Atty. Eleanor L. Roque Atty. Eleanor L. Roque

A few days ago, a friend was agonizing over his first-world problem of the day. He wanted to invest in real property but found the whole process of checking titles, dealing with the Bureau of Internal Revenue and the Register of Deeds too stressful and complicated. However, putting his money in fixed-income time deposits will slowly deflate his money’s worth due to the very low yield from this type of investment.

A good compromise would have been to invest in real estate investment trusts, or REITs, which are investments in real property without actually buying a piece of land. After the approval of the REIT Law or Republic Act No. 9856 in 2009, some of the big real estate companies have expressed interest in converting portions of their businesses into REITs, to benefit from the tax incentives and additional market capitalization. The excitement that heralded the law was palpable and various sectors wanted to immediately avail of the promise of the new investment vehicle.

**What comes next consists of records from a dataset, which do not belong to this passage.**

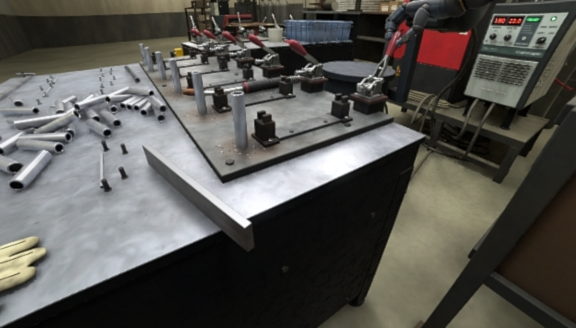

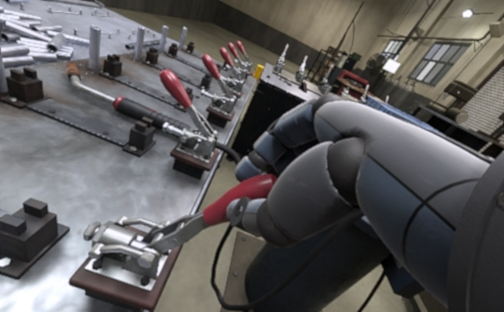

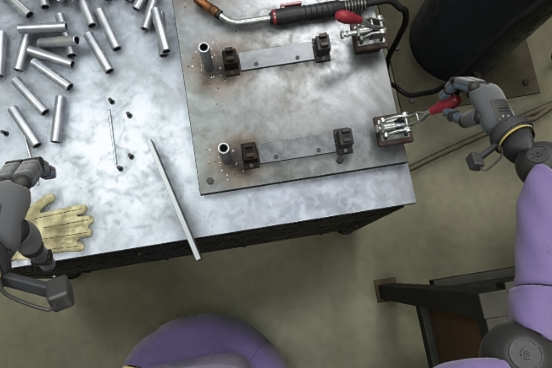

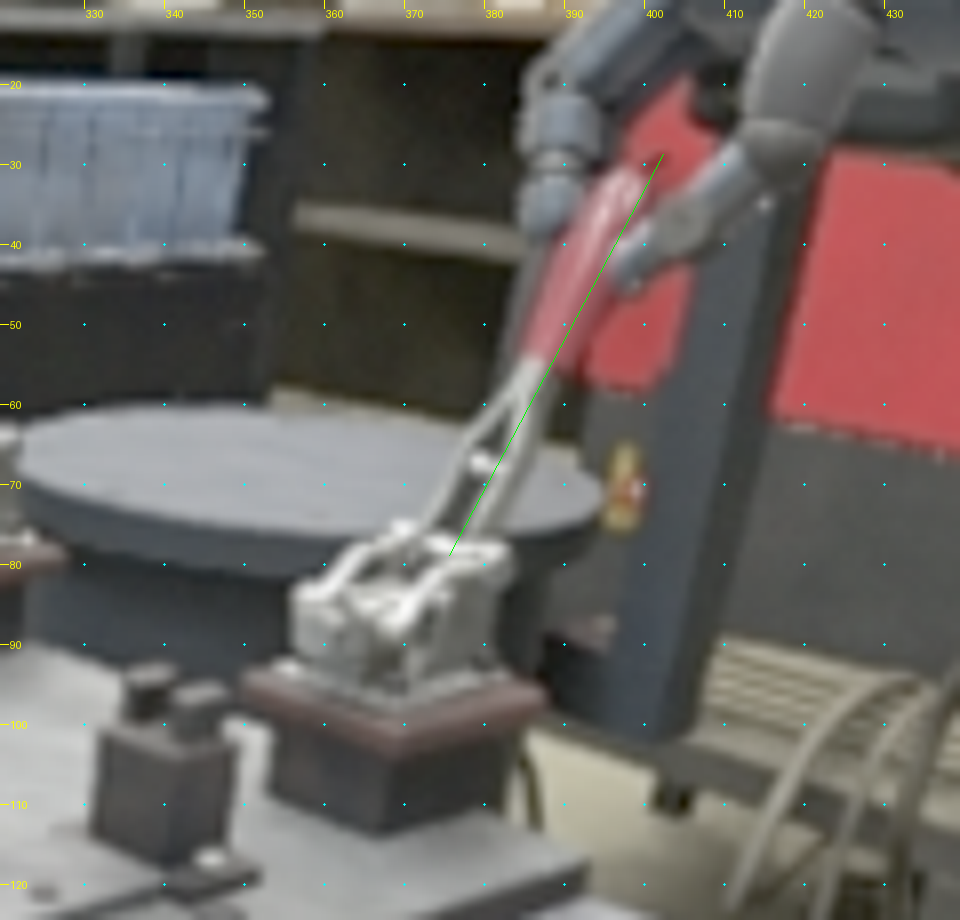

Fast forward to 2018, and we have yet to see REITs actively trading on the stock market.

Yet, despite the very cold reception to the REIT Law for the past nine years, a few rays of hope are beginning to shine through, which may finally signal the onset of REIT in the Philippines. The brightest ray came from the new TRAIN Law, which removed the 12 percent VAT on tax-free exchanges.

 

Under Philippine laws, a real estate investment trust or REIT is a stock corporation established principally for the purpose of owning income-generating real estate assets. What differentiates REITs from other real estate companies listed on the stock market are the tax breaks specifically granted by the law.

Just like regular corporations, REITs are subject to the 30 percent income tax on its taxable net income. However, unlike regular corporations, only REITs can deduct from its gross income the dividends distributed to shareholders. With 90 percent of the retained earnings required to be distributed as dividends, the corporate income tax liability of the REIT is substantially reduced. A portion of the tax savings is expected to translate to more distributable income to the shareholders, making the REIT presumably a better investment alternative.

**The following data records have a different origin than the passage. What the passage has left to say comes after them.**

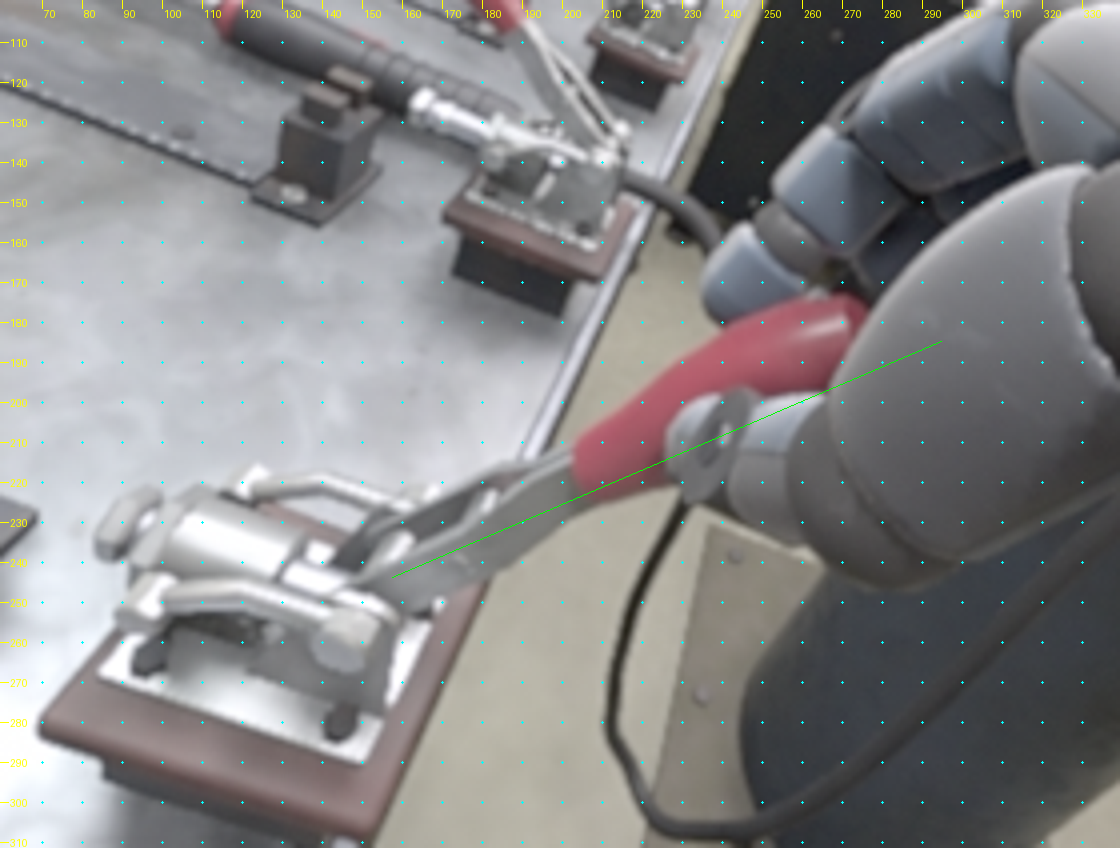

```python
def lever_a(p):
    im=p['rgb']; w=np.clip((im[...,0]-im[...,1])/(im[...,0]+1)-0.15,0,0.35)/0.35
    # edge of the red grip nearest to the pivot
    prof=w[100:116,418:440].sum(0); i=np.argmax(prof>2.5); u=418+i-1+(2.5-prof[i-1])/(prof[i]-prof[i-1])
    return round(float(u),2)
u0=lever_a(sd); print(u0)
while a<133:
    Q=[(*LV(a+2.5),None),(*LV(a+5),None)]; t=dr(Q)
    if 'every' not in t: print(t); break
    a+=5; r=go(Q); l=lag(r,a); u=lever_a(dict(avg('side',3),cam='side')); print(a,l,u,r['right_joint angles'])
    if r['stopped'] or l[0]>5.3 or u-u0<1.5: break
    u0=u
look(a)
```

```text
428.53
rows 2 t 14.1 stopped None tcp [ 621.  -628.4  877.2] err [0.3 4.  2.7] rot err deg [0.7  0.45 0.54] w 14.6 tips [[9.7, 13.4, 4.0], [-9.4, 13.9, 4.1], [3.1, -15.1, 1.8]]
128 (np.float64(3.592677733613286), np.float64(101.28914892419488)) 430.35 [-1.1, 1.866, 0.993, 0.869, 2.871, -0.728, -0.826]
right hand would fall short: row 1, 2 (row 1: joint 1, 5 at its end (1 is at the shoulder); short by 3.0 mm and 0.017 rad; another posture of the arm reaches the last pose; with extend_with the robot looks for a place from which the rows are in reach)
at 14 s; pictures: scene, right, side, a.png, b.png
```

Issues inhibiting the development of the Philippine REIT

Despite the excitement during the passage of the REIT Act of 2009, we still have a dearth in the REIT market. Stakeholders have identified reasons why they are reluctant to form a REIT corporation. The primary issues identified were: (a) imposition of the 12 percent value added tax on the transfer of real property to a REIT even if the transfer is a tax-free exchange; (b) imposition of the 67 percent minimum public ownership (MPO) rule; and (c) requirement of an escrow equivalent to corporate income tax breaks, prior to the REIT’s compliance with the 67 percent MPO requirement.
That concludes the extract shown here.